Altro che il “breve libello” proposto dall’autrice nell’introduzione con modestia forse scaramantica. Breve, sì, se sembrano poche le 175 pagine distribuite in 11 capitoli e stampate con eleganza dalla Piemme, cioè da Mondadori, ma quello che Stefana Craxi ha scritto sul padre, Bettino, e sulla propria, prima esperienza di vita vissuta “all’ombra della storia”, raccontandosi “tra politica e affetti”, come si dice nei titoli, è un signor Libro. Che racconta come meglio mi era capitato di leggere prima, ciò che lui è stato, ha rappresentato ed è rimasto in chi lo ha apprezzato, nonostante la dannatio memoriae praticata dai suoi avversari, armati di bugie, di livore, di invidia e di sentenze giudiziarie.
Di queste ultime, peraltro, Stefania Craxi ha giustamente sottolineato l’aspetto “beffardo”: sia della prima sia delle ultime. Della prima, di condanna, in cui si diede atto al padre che “in questo processo non è risultato né che abbia sollecitato contributi al suo partito né che li abbia ricevuti a sue mani, ma questa circostanza -che forse potrebbe avere un valore da un punto di vista per così dire estetico- nulla significa ai fini delle responsabilità penali”.
Bettino Craxi alla Camera il 3 luglio 1992
Le ultime sentenze furono quelle “di condanna -ha ricordato sempre Stefania- che la Corte europea dei diritti dell’uomo aveva emesso nei confronti dei processi di Craxi”, tradotte tuttavia in “risarcimenti di poche migliaia di euro”. Incredibile ma dannatamente vero, come tutto il resto che si legge nel libro della “falsa rivoluzione” condotta dalle presunte “mani pulite” della magistratura improvvisamente accortasi negli anni Novanta della vecchia, diffusa, generalizzata pratica del finanziamento irregolare dei partiti e, più generalmente, della politica.
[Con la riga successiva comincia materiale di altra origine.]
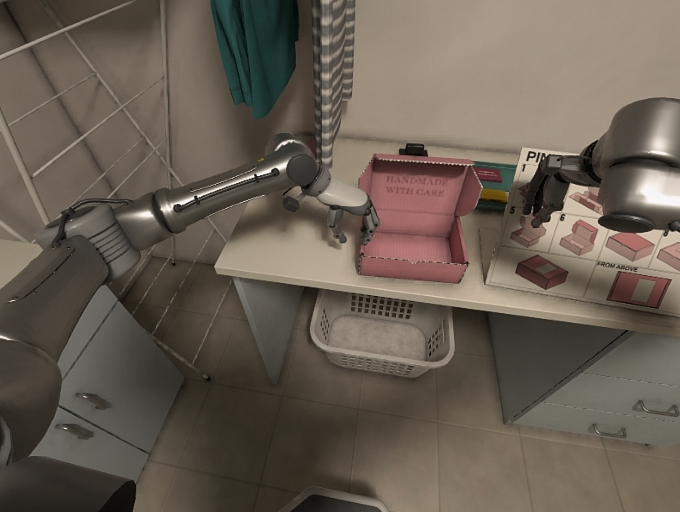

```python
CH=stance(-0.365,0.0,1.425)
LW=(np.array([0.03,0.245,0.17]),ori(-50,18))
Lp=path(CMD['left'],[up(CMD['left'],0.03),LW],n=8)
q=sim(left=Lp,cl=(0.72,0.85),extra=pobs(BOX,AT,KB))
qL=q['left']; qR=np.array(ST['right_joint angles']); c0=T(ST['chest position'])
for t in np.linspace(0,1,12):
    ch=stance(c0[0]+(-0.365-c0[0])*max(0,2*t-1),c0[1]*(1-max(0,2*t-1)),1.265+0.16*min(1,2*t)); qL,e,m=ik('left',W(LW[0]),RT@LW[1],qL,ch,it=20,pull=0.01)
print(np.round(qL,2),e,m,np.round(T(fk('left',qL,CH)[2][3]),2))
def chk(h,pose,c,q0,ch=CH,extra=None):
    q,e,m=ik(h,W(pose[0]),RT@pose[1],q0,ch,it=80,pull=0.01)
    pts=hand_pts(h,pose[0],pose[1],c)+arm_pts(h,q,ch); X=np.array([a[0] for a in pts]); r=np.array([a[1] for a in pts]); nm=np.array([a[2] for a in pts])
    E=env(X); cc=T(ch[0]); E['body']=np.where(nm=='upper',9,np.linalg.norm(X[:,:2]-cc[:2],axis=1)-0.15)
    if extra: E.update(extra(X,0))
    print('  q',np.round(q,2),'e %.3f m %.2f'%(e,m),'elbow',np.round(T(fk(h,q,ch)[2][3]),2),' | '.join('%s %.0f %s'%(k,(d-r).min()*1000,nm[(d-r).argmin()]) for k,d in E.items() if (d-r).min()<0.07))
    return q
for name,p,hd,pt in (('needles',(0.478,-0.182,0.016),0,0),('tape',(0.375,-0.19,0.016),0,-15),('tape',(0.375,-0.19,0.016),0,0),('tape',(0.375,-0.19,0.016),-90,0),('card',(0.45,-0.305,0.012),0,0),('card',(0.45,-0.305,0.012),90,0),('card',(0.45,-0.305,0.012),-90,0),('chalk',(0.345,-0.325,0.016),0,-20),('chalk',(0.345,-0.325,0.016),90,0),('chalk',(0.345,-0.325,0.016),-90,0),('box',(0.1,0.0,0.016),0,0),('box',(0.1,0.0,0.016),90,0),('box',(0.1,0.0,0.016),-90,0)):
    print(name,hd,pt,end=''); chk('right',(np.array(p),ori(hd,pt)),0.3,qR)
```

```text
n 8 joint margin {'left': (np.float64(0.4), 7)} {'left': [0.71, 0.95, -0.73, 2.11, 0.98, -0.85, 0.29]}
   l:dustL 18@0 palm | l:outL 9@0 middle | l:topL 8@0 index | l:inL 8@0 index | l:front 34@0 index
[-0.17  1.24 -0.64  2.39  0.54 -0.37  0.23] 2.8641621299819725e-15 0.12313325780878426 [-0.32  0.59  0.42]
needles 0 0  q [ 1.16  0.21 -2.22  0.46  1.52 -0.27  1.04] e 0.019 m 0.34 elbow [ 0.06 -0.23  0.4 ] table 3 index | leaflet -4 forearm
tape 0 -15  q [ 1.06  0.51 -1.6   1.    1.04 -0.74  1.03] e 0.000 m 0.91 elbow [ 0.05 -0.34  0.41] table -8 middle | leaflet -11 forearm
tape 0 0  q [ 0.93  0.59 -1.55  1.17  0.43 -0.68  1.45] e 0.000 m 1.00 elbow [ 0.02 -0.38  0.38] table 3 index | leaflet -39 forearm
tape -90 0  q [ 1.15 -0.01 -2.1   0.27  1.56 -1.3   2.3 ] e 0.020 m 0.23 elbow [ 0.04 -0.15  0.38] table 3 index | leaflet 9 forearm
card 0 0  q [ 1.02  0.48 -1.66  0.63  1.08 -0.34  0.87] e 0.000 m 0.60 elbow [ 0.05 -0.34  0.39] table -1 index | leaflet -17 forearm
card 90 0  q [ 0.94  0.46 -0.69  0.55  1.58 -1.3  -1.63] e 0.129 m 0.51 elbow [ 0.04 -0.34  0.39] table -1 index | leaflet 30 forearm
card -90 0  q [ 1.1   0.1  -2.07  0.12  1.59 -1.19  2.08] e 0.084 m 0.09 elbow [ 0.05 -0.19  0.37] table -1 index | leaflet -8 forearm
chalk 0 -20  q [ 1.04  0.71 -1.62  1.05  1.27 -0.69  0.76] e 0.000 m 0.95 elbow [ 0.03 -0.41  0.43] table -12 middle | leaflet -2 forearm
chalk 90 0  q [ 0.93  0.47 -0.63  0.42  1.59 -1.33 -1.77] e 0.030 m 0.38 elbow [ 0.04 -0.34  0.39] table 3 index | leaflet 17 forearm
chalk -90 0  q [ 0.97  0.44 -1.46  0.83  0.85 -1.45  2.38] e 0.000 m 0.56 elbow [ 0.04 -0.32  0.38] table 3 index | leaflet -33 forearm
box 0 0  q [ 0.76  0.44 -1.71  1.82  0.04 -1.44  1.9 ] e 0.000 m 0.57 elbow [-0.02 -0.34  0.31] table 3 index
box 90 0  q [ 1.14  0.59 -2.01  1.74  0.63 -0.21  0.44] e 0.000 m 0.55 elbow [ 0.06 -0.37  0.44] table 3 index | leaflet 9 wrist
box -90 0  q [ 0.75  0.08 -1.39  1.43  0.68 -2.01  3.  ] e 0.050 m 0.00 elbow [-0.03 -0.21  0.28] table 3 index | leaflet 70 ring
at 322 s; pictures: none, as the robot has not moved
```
Una pratica ammessa, spiegata, raccontata dallo stesso Craxi, prima ancora di essere formalmente coinvolto nelle indagini, parlando alla Camera dei Deputati in un silenzio d’aula tanto vasto quanto imbarazzato e confermativo di una classe politica che aveva scelto “l’abdicazione” alla magistratura, offrendole come capro espiatorio un leader socialista troppo scomodo per tutti nella sua autonomia: sia per gli alleati di governo sia per gli avversari. Fra i quali, se si potesse dare l’oscar della franchezza, esplicativa di tutto quello che avvenne fra tribunali, giornali, piazze e anfratti, esso spetterebbe a Massimo D’Alema.
L’allora capo vero, al di là degli incarichi formali, della sinistra post-comunista travolta dal crollo del muro di Berlino, raccontò con le parole riprodotte da Stefania Craxi nel libro a pagina 122: “Eravamo come una grande Nazione indiana chiusa fra le montagne con una sola via di uscita, un canyon. E lì c’era Craxi, con la sua proposta di unità socialista, che aveva un indubbio vantaggio su di noi: era il capo dei socialisti in un Paese europeo occidentale. Quindi era lui che rappresentava la sinistra giusta per l’Italia, solo che poi aveva lo svantaggio di essere Craxi. L’unità socialista era una grande idea, ma senza Craxi. Allora avevamo una sola scelta: diventare noi il Partito socialista in Italia”, peraltro senza avere neppure il coraggio di assumerne il nome, ma riuscendo a strappare l’ammissione all’Internazionale Socialista allo stesso Craxi. Che disponeva di un veto per una operazione del genere e che evidentemente non era poi quel prepotente dell’immaginario comunista dalla trippa da vendere e consumare nelle mense alle feste dell’Unità.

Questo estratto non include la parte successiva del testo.